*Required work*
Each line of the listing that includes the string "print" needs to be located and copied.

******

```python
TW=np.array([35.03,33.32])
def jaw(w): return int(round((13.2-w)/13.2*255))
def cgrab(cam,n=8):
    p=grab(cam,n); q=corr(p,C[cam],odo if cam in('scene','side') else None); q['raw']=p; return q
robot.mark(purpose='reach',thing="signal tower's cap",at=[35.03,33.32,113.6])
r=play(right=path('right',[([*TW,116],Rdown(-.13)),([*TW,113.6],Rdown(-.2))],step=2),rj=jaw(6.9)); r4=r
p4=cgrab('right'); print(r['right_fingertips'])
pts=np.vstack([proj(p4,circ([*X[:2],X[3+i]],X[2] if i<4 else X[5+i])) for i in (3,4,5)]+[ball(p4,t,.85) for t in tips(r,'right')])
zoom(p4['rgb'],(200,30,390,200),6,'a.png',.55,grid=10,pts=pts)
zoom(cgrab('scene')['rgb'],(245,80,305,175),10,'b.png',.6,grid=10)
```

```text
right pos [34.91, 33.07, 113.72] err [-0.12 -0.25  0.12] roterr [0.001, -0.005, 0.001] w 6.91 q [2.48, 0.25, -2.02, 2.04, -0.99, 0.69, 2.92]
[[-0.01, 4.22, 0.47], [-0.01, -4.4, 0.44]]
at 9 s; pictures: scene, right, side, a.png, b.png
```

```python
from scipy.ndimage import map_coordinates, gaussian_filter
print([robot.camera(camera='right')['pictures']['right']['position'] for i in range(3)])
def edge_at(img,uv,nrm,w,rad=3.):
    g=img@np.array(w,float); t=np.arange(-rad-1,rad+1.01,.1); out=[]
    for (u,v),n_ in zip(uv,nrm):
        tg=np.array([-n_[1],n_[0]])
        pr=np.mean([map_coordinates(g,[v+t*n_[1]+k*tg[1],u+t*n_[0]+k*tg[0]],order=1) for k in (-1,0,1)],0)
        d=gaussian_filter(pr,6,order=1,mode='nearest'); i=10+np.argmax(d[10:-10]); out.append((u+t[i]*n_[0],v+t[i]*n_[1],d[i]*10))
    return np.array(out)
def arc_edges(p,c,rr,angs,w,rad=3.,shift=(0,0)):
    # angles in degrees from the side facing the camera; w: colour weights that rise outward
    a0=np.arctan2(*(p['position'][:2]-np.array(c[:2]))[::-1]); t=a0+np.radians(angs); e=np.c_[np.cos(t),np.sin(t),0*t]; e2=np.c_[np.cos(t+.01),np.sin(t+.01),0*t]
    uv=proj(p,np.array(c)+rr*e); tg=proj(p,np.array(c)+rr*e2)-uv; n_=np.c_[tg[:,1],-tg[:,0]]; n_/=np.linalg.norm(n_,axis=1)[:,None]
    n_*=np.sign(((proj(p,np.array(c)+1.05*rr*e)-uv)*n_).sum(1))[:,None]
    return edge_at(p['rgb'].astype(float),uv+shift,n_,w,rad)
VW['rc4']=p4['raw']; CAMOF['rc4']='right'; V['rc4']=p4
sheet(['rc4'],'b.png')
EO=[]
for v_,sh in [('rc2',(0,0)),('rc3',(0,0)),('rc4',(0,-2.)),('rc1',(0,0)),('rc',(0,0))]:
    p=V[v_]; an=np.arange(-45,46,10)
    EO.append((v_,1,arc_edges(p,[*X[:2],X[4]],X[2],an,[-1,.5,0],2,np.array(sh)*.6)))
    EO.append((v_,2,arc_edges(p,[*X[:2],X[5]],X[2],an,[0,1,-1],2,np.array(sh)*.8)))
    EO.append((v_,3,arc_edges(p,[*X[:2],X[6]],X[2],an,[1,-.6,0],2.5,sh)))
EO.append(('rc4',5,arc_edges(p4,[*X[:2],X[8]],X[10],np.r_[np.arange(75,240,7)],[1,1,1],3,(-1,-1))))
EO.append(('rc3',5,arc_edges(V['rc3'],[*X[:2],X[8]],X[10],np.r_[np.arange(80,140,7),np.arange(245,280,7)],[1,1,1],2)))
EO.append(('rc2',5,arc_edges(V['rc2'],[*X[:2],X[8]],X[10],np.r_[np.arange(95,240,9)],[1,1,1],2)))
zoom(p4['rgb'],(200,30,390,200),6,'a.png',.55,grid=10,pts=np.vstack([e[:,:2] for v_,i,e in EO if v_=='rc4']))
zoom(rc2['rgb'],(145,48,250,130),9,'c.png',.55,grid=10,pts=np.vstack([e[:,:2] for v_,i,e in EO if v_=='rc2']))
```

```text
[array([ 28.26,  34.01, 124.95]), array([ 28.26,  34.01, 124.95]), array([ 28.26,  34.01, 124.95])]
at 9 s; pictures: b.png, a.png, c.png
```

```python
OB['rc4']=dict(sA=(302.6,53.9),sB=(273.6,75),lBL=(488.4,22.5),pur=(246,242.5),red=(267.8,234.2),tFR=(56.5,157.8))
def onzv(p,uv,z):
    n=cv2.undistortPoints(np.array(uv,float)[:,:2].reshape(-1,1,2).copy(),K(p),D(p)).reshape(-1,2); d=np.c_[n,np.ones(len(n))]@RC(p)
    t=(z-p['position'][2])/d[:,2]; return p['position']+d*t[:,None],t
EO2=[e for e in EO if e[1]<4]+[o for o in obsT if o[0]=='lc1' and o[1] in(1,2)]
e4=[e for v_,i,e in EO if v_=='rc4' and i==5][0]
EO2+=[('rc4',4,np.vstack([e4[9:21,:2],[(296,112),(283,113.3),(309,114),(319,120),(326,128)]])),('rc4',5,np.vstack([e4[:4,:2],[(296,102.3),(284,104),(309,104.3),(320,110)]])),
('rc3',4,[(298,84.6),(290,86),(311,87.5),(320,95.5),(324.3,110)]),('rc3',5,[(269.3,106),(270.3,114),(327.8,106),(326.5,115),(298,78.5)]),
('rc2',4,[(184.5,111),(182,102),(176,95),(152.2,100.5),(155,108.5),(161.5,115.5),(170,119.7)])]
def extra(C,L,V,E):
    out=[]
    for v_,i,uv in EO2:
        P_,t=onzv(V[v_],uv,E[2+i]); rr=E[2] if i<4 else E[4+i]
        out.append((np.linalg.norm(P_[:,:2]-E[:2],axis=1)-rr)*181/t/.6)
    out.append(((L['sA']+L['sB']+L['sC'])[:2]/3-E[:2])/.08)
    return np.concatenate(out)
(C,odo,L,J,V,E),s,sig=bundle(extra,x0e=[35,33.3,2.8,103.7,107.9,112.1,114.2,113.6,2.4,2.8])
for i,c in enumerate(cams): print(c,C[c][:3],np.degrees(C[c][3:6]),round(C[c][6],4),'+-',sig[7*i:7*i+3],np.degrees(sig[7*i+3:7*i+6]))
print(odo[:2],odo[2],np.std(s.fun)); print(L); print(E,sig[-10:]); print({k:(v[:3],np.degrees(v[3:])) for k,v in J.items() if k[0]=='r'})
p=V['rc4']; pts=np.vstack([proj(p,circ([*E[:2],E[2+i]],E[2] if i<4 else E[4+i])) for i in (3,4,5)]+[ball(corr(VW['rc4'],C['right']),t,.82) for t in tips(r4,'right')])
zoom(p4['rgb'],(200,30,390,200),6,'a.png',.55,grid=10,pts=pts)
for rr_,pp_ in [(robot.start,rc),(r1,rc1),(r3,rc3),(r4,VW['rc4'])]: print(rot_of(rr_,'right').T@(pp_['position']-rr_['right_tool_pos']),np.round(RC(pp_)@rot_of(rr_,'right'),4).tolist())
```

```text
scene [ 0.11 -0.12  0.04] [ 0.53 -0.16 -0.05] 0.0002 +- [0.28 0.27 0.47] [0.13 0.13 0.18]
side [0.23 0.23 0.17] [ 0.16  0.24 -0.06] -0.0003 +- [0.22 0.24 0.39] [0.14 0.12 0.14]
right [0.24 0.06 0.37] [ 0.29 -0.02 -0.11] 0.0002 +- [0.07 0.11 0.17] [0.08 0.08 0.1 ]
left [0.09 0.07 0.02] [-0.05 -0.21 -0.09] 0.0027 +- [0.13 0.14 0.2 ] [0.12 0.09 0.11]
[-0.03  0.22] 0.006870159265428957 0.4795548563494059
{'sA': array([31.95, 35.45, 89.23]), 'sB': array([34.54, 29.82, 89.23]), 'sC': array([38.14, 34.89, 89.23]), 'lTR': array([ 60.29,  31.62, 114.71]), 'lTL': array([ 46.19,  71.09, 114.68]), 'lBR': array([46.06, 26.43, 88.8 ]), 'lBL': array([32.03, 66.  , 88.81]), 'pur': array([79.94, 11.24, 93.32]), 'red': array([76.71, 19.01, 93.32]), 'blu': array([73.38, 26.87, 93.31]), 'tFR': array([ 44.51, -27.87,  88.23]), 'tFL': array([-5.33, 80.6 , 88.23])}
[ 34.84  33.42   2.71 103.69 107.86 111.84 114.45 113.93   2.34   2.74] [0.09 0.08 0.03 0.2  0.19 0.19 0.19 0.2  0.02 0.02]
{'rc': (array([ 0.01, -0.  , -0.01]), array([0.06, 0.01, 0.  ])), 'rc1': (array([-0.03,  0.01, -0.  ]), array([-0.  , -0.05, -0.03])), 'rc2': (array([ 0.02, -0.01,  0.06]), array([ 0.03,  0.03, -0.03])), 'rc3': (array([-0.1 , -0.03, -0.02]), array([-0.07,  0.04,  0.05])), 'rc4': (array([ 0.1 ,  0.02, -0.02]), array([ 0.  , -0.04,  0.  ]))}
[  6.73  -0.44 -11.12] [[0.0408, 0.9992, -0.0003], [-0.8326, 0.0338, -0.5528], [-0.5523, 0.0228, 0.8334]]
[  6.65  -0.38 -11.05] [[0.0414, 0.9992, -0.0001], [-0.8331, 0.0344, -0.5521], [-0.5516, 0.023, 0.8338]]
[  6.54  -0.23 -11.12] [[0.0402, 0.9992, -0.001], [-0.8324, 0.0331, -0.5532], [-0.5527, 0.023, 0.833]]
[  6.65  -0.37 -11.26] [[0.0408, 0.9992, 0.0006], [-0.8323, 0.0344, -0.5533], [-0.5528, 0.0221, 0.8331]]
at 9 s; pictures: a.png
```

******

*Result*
p4=cgrab('right'); print(r['right_fingertips'])
print([robot.camera(camera='right')['pictures']['right']['position'] for i in range(3)])
for i,c in enumerate(cams): print(c,C[c][:3],np.degrees(C[c][3:6]),round(C[c][6],4),'+-',sig[7*i:7*i+3],np.degrees(sig[7*i+3:7*i+6]))
print(odo[:2],odo[2],np.std(s.fun)); print(L); print(E,sig[-10:]); print({k:(v[:3],np.degrees(v[3:])) for k,v in J.items() if k[0]=='r'})
for rr_,pp_ in [(robot.start,rc),(r1,rc1),(r3,rc3),(r4,VW['rc4'])]: print(rot_of(rr_,'right').T@(pp_['position']-rr_['right_tool_pos']),np.round(RC(pp_)@rot_of(rr_,'right'),4).tolist())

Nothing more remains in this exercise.